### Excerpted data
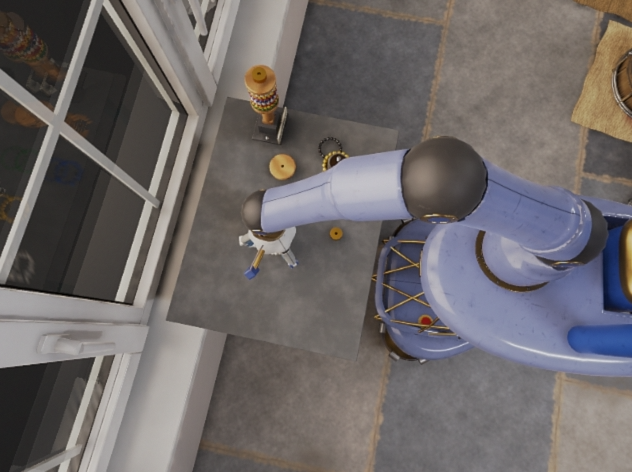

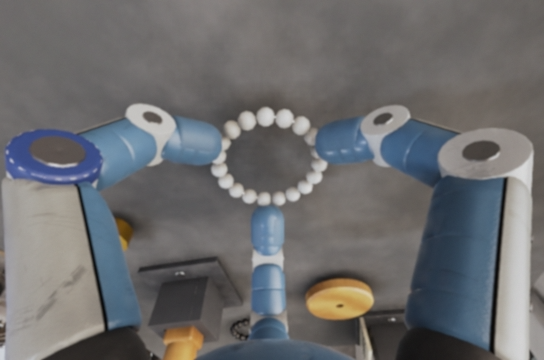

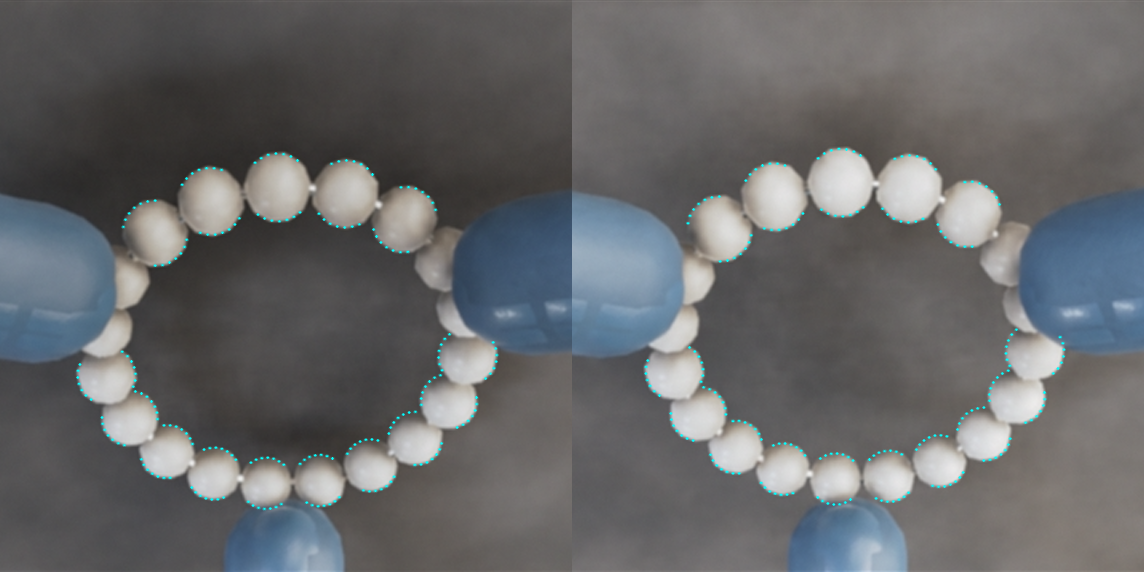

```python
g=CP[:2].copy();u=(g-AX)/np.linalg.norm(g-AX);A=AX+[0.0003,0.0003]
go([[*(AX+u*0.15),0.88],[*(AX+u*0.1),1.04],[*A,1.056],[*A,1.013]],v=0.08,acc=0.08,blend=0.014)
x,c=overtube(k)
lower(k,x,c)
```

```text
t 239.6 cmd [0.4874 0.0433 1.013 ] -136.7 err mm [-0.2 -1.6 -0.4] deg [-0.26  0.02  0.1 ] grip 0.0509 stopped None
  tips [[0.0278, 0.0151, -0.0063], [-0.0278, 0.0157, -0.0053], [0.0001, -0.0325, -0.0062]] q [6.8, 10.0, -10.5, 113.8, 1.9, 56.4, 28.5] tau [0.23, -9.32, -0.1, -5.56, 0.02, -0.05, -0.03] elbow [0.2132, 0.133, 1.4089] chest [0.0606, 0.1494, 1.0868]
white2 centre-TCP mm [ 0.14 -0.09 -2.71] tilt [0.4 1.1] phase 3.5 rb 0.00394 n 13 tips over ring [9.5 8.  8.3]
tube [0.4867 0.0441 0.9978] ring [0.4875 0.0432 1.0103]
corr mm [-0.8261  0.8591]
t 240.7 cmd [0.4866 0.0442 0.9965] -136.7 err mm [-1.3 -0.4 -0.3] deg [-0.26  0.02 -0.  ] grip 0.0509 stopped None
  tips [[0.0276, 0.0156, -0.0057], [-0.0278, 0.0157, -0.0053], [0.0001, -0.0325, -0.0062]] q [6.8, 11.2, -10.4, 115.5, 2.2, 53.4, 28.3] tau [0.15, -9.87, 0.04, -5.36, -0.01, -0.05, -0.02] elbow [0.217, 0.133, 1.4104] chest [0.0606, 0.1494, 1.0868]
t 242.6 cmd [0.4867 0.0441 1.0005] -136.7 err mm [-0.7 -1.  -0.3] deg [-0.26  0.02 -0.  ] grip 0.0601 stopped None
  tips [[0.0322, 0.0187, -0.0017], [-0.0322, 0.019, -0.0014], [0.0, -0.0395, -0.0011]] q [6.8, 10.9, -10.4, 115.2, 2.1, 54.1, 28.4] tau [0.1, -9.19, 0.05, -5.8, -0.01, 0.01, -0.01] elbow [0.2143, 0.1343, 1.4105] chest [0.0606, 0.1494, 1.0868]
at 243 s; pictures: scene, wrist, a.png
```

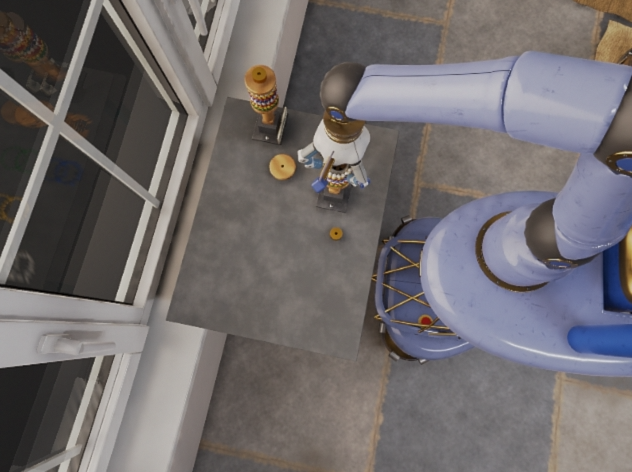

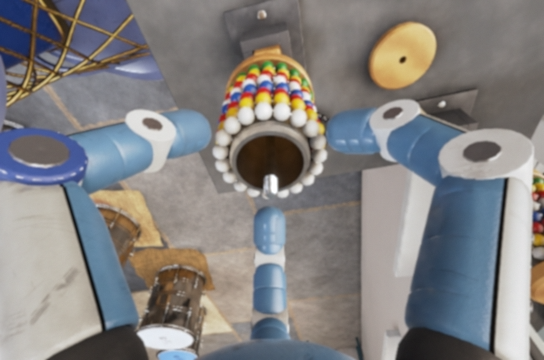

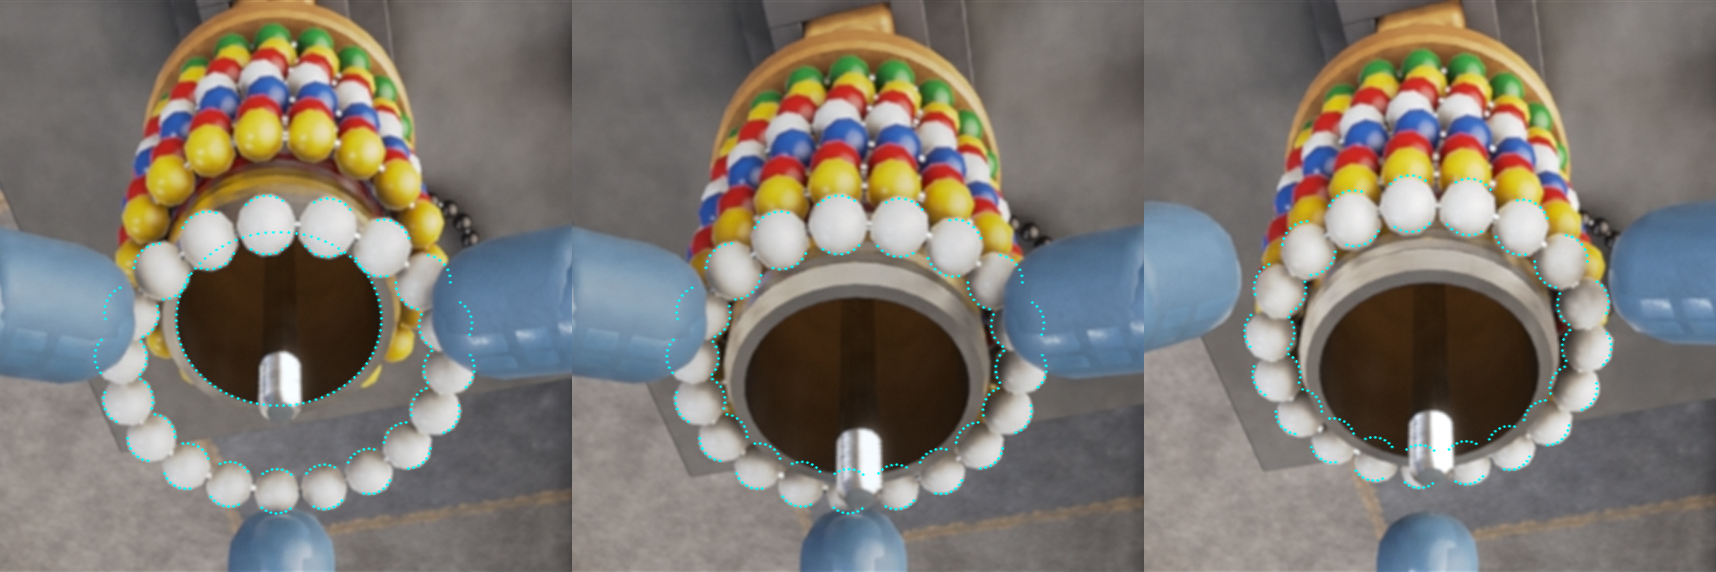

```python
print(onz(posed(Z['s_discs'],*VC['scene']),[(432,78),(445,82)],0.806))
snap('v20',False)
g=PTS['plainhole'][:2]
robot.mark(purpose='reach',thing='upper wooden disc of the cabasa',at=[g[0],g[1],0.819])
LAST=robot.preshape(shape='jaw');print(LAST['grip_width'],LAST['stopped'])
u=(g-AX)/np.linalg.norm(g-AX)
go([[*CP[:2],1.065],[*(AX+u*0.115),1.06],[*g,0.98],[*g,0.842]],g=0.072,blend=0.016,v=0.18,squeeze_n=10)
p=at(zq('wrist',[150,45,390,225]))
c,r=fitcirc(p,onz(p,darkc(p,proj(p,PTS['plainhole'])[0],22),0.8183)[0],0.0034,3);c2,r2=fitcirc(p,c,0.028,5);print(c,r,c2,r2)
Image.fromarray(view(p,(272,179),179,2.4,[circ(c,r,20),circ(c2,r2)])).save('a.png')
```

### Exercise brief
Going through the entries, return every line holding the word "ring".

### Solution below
white2 centre-TCP mm [ 0.14 -0.09 -2.71] tilt [0.4 1.1] phase 3.5 rb 0.00394 n 13 tips over ring [9.5 8.  8.3]
tube [0.4867 0.0441 0.9978] ring [0.4875 0.0432 1.0103]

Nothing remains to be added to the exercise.